Diokles took full notice of me then. I was very aware of how he looked me up and down. His appraisal was not to assess my prowess in battle, but rather my feminine curves. It was true that my chiton was short, not even reaching my knees, but that was no excuse for him to so obviously check me out.
“I see.” Diokles flashed a brilliant smile. “Well, it’s a pleasure to meet you, Odessa. A shame we have to meet under such circumstances.”
“A shame? I don’t see it as such,” I said, ignoring his attempts to be charming. “I’m simply here to observe the footrace.”
Iasus cleared his throat, drawing our attention back to him. “You said you brought news.”
“Ah, yes, Pater,” Diokles said, immediately returning to business. “I ventured into the forest like you asked, to check on the hydra. And it’s not good.”
Iasus narrowed his eyes. “How bad?”
“The hydra has turned a good portion of the forest into swampland,” he answered. “At this rate, the entire woods may be swamp by the end of next month. We can’t afford to keep waiting.”
Iasus rubbed his face. “What choice do we have? Only Heracles has been able to kill a hydra.”
“Let me do it, Pater.” Diokles’s hand clenched into a fist. “You know me. I’m a capable hunter. I can slay it. I’m sure of it.”
Klymene paled. “Dear, I’m not so sure that’s a good idea.”
Iasus shook his head. “No. Absolutely not. If I were to send anyone, it would be Atalanta. She slayed the Kalydonian Boar. She’s a hero.”
Again, Diokles’s eyes flashed—this time I recognized it as anger. “Atalanta is going to be too busy with the footrace, Pater.”
“And then the hydra can wait until after,” Iasus stated. “If what you say is true, then we still have some time. I don’t want to risk you, son.”
Diokles squeezed his eyes shut, pressing his lips into a hard line. “...As you wish, Pater.”
With that, he turned around and strode right out of the room.

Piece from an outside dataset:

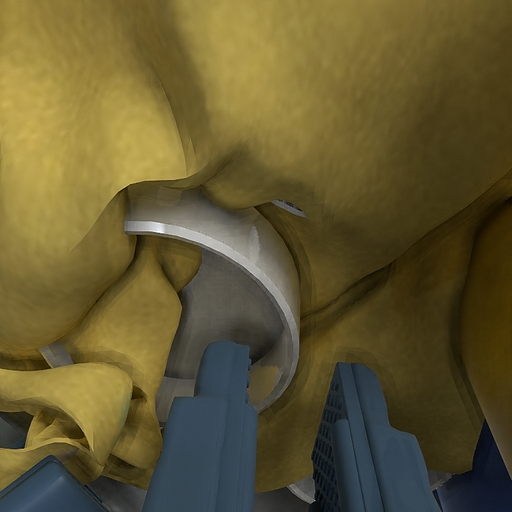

I… didn’t think I was supposed to see any of that.
“...I’m going to look for Atalanta,” I told them.
I said goodbye and was led out of the palace.
I was relieved to be outdoors again. I glanced up at the sky, spotting Erinys swooping down closer. It was late afternoon now, so the sun had begun its slow descent. Apollo was busy once again.

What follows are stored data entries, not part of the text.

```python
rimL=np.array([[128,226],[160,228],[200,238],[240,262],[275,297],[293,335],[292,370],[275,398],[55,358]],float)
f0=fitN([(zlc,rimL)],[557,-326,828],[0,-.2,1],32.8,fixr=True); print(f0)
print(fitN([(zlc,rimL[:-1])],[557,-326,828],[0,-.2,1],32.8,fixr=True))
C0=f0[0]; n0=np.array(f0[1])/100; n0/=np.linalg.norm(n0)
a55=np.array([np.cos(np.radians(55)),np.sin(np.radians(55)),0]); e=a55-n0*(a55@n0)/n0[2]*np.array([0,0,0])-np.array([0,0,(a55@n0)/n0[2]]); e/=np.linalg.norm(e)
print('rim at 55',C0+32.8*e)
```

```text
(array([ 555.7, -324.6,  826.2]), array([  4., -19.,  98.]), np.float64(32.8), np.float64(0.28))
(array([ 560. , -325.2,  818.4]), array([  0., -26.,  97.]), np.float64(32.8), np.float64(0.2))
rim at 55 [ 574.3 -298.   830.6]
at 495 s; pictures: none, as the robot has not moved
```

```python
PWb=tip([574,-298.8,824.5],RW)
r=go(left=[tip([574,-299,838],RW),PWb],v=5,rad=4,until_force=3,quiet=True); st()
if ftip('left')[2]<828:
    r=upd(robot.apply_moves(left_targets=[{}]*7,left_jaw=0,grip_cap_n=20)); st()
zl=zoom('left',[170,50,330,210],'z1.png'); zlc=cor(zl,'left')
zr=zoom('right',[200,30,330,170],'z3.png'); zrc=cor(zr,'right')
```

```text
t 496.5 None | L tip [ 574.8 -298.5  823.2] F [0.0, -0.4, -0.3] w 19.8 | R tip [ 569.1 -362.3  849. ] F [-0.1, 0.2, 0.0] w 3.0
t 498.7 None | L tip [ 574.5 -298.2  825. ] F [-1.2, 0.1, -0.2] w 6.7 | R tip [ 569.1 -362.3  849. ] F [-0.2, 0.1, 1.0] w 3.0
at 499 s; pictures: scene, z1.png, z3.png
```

The guard had given me directions to the training field. Not wasting another moment, I made my way there.
The palace grounds were more vast than I expected. It was perfectly cultivated, with sculpted bushes, flowerbeds, and marble statues. There was even a fountain in the courtyard behind the palace. I spotted a stable in the distance. And in the other direction was the training field. Even from here, I could see that it was busy there. There was… a crowd? Were the challengers watching her train?
I made my way over and when I got closer, I saw that I was right.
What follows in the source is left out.